The present invention furthermore relates to a component (Z) which essentially consists of a cooling device according to the invention and a heat-producing unit (2). The heat-dissipating and heat-absorbing units (1) and (4) and the unit (2) are arranged in relation to one another in such a way that the heat flow between the heat-producing component (2) and the heat-dissipating unit (1) takes place in direct contact.
The heat-producing unit (2) is preferably an electrical or electronic component, particularly preferably an MPU (microprocessing unit), in particular a CPU (central processing unit), or a memory chip of a computer.
The device according to the invention is explained in greater detail below with reference to a general example of the cooling of CPUs for computers.
In a device according to the invention (FIG. 3), the PCMs (4 a+4 b) are arranged in or on the heat sink (1) in such a way that the heat flows firstly through the heat sink and subsequently through the PCMs i.e. a significant heat flow from the CPU (2) on the support (3) to the PCMs (4 a, 4 b) only takes place when the corresponding heat-sink regions have exceeded the phase change temperature TPC of the adjacent PCM. In this way, it is ensured that the PCMs only absorb output power peaks. In high-power computers, temperatures of 60-90° C. (T1) are reached at the foot of the heat sink. The cooling fins have a significant temperature gradient, with the temperature in the region (T3) further away from the CPU being below that in the vicinity of the CPU (T2). Owing to high-performance fans at the opposite end, they only reach temperatures of T3=40-50° C. and T2=50-70° C. here.
If the phase change temperature of PCM1 (4 a) is passed through to the temperature which exists in the vicinity of the CPU (T2max) in accordance with the temperature gradient at the critical maximum temperature of the CPU in the heat sink, and the phase change temperature of PCM2 (4 b) is correspondingly passed through in the more remote region of the heat sink (T3max), the phase change of the two materials takes place virtually simultaneously and on reaching or just below the critical maximum temperature of the CPU (T1max), i.e. the supporting action of the PCMs commences particularly efficiently. The later the heat storage action of the PCMs commences, i.e. the higher the heat-sink temperature can be, the greater the conventional and thus also the overall cooling performance of the device according to the invention.

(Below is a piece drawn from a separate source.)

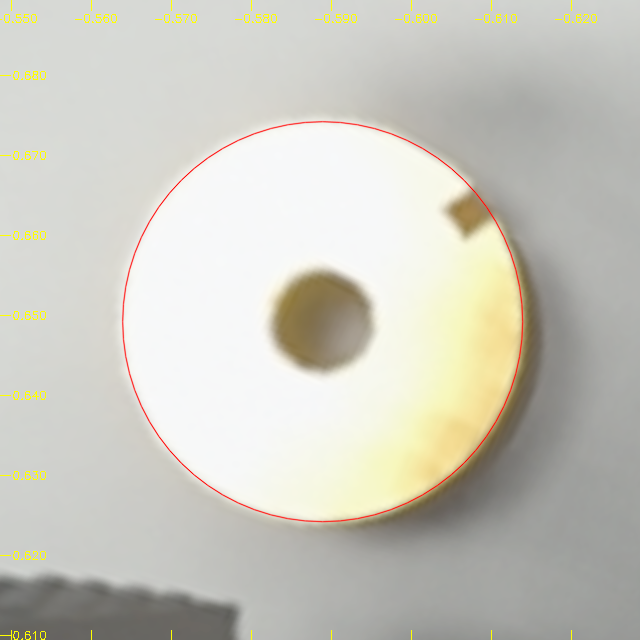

The discharge of the PCM is likewise more efficient in this way, since the entire phase change material is discharged virtually simultaneously during cooling of the heat sink. A greater conventional cooling performance here results in faster discharge of the PCMs.
|TABLE 2 |
|Explanation of the designations in the figures |
| ||Designation ||Explanation |
| || |
| ||1 ||Cooling fins |
| ||2 ||Central processing unit (CPU) |
| ||3 ||Support |
| ||4, 4a, 4b ||Phase change material or materials (PCM) |
| ||Z ||Entire component |
| ||T1 ||Temperature in the vicinity of the CPU |
| ||T2 ||Temperature of the cooling fins in the |
| || ||central region |
| ||T3 ||Temperature of the cooling fins in the |
| || ||region further away from the CPU |
| || |
For a processor with a maximum output power of 90 W, a heat sink as shown in FIG. 3 which has a cooling performance of 0.61 K/W at an ambient temperature of 30° C. is designed. Starting from a maximum operating temperature T1max of 85° C., the temperatures in the centre and in the upper part of the cooling fins are T2max 65° C. and T3max 45° C. The phase change materials used are didodecylammonium chloride (PCM1), having a TPC of 65° C., and didecylammonium chloride (PCM2), having a TPC of 49° C.
With suitable PCMs, the heat sinks can be matched more precisely to the temperature gradient through the use of more than two PCMs.